At the other end of the spectrum are those who actually know what they're talking about. They have logged long hours and done their homework, which might include interviewing real people -- hundreds of them on both sides of the border.

They include Douglas Massey, a Princeton sociology professor and nationally acclaimed expert on immigration who for more than 20 years has monitored the U.S.-Mexico border, tracked immigration patterns, chronicled the Mexican migrant experience, and studied both the Mexican communities that cast off migrants and the U.S. communities that receive them.

Massey recently shared some of what he has learned in a lecture sponsored by the Center for U.S.-Mexican Studies at the University of California at San Diego. If there is one thing about which he is absolutely sure, it is that we're not facing an invasion but rather what he calls "a crisis of our own making."

It's not just that Americans are hiring illegal immigrants or at least tolerating the practice. It is also that, throughout this nation's history, businesses and government have indirectly facilitated the entry of millions of illegal immigrants through recruitment efforts and ineffective enforcement strategies. The government doesn't directly recruit illegal immigrants. But when it allows the recruitment of legal ones -- through guest worker programs -- millions of undocumented, including workers' relatives, tend to follow.

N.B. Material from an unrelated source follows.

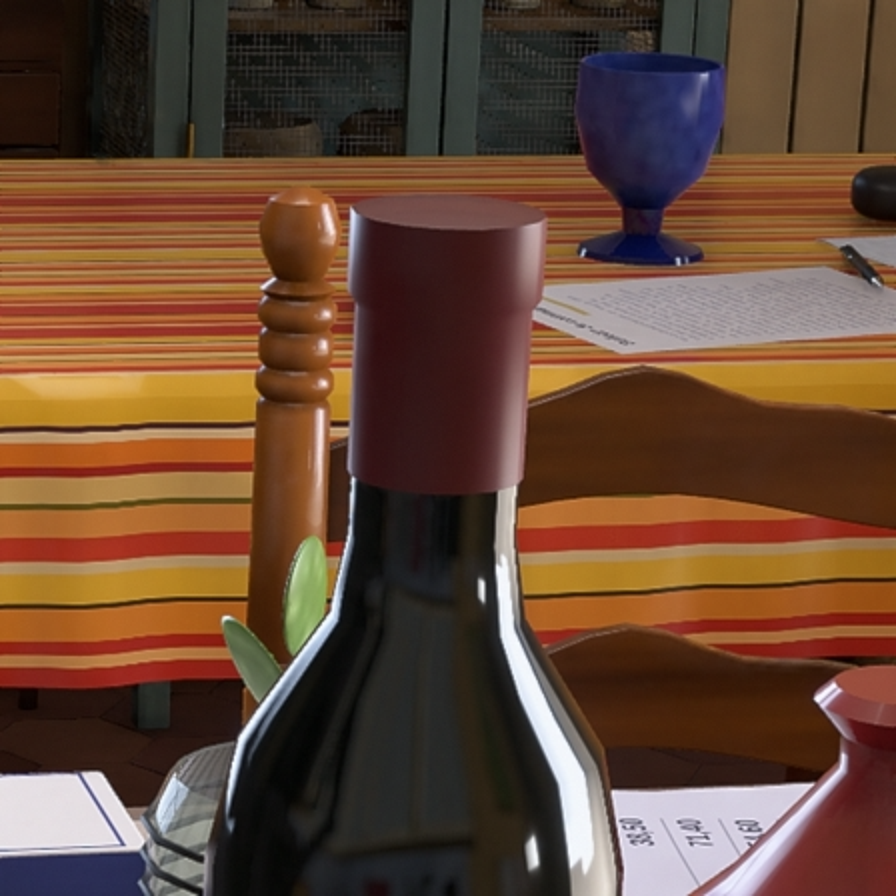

As Massey explained, the history of U.S. immigration policy is a push-pull saga of recruiting immigrants when we need workers, then deporting them when jobs are scarce. The immigrants are acting in a totally rational manner, going north for better-paying jobs. Someone who makes $7 a day in Mexico can make $70 a day picking fruit in California or $140 a day doing construction in North Carolina. As Massey sees it, it's Americans who can't decide whether they want to get rid of illegal immigrants or hire more of them.

"It's the gringos who can't get their act together," he said.

The recruitment campaign started in 1907, when agricultural growers launched private efforts to go into Mexico and ensnare low-skilled workers for stints that resembled indentured servitude. There was more recruiting in 1917, when the labor supply was depleted during World War I, and it continued through the 1920s. The 1930s brought the Great Depression and a national unemployment rate that hit 25 percent -- and with it, massive deportation raids that resulted in the forced removal of even U.S.-born Latinos. World War II meant more labor shortages and thus more recruitment in the 1940s. The result: the Bracero program, which matched up millions of Mexican agricultural workers with U.S. employers. In the 1950s, President Eisenhower unleashed "Operation Wetback," as it was called -- a massive roundup by both federal and local authorities of both Mexicans and U.S.-born Mexican-Americans.

But to solve the labor shortage that the sweep created in the years that followed, the U.S. government quietly recruited a new batch of guest workers. And, as tends to happen, more illegal immigrants followed. They have been coming ever since.

Massey has no more confidence in the new fad -- the multibillion-dollar initiative to build walls and fences along the border.

"It's worse than useless," he said of the enforcement strategy. "It's counterproductive."

Fortifying the border enriches and emboldens immigrant smugglers by letting them charge more to bring their human cargo into the United States.

In the early 1990s, immigrant smugglers charged migrants $500 a head. Now, it's up to $3,000.

Besides, Massey notes, building fortresses makes it less likely that illegal immigrants on this side of the border will go home for family visits because they're reluctant to pay the higher price to come back. That's a bad trend. For generations, immigrants have gone home with regularity, and some would stay there. Now they simply stay in the United States -- and, as a result, the undocumented population increases. And so, Massey argues, we've cut the family ties that -- more than revolving-door deportations or ordinances banning taco trucks -- represented our best hope of shrinking the number of undocumented in the United States.

What a brilliant system we've concocted. Except for that minor glitch where it achieves the opposite of what we set out to accomplish.